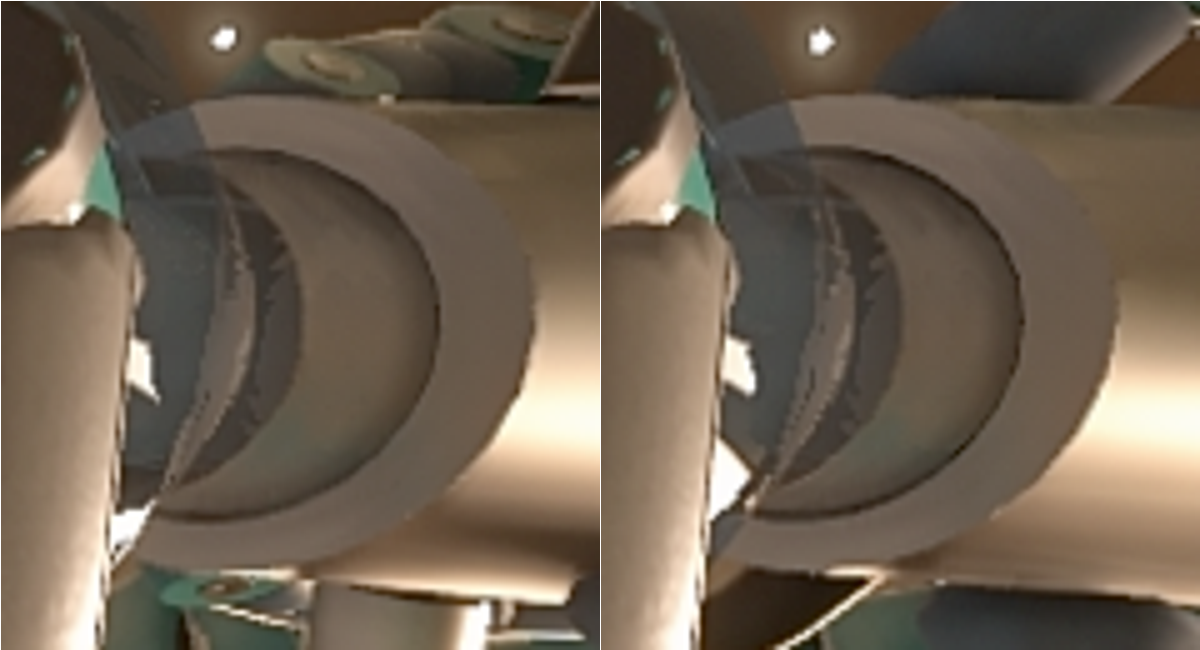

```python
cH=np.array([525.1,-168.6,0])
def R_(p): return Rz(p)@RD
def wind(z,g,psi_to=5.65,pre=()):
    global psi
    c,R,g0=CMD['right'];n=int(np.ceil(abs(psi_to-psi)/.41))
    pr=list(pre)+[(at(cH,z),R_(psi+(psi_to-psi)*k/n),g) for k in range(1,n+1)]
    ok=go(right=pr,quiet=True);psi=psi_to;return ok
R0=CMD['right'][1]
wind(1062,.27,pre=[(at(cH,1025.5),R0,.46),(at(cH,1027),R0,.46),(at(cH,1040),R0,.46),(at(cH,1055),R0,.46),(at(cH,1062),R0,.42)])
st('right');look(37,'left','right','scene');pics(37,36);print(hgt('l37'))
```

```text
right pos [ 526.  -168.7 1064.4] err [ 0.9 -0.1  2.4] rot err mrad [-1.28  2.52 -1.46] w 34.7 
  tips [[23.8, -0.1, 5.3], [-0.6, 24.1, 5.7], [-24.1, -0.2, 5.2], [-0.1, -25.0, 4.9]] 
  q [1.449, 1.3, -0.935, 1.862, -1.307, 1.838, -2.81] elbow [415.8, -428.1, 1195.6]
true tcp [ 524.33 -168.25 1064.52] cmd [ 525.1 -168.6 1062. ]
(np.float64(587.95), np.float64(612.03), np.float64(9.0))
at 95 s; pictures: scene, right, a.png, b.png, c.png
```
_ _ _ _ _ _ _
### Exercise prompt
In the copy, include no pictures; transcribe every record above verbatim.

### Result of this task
```python
cH=np.array([525.1,-168.6,0])
def R_(p): return Rz(p)@RD
def wind(z,g,psi_to=5.65,pre=()):
    global psi
    c,R,g0=CMD['right'];n=int(np.ceil(abs(psi_to-psi)/.41))
    pr=list(pre)+[(at(cH,z),R_(psi+(psi_to-psi)*k/n),g) for k in range(1,n+1)]
    ok=go(right=pr,quiet=True);psi=psi_to;return ok
R0=CMD['right'][1]
wind(1062,.27,pre=[(at(cH,1025.5),R0,.46),(at(cH,1027),R0,.46),(at(cH,1040),R0,.46),(at(cH,1055),R0,.46),(at(cH,1062),R0,.42)])
st('right');look(37,'left','right','scene');pics(37,36);print(hgt('l37'))
```

```text
right pos [ 526.  -168.7 1064.4] err [ 0.9 -0.1  2.4] rot err mrad [-1.28  2.52 -1.46] w 34.7 
  tips [[23.8, -0.1, 5.3], [-0.6, 24.1, 5.7], [-24.1, -0.2, 5.2], [-0.1, -25.0, 4.9]] 
  q [1.449, 1.3, -0.935, 1.862, -1.307, 1.838, -2.81] elbow [415.8, -428.1, 1195.6]
true tcp [ 524.33 -168.25 1064.52] cmd [ 525.1 -168.6 1062. ]
(np.float64(587.95), np.float64(612.03), np.float64(9.0))
at 95 s; pictures: scene, right, a.png, b.png, c.png
```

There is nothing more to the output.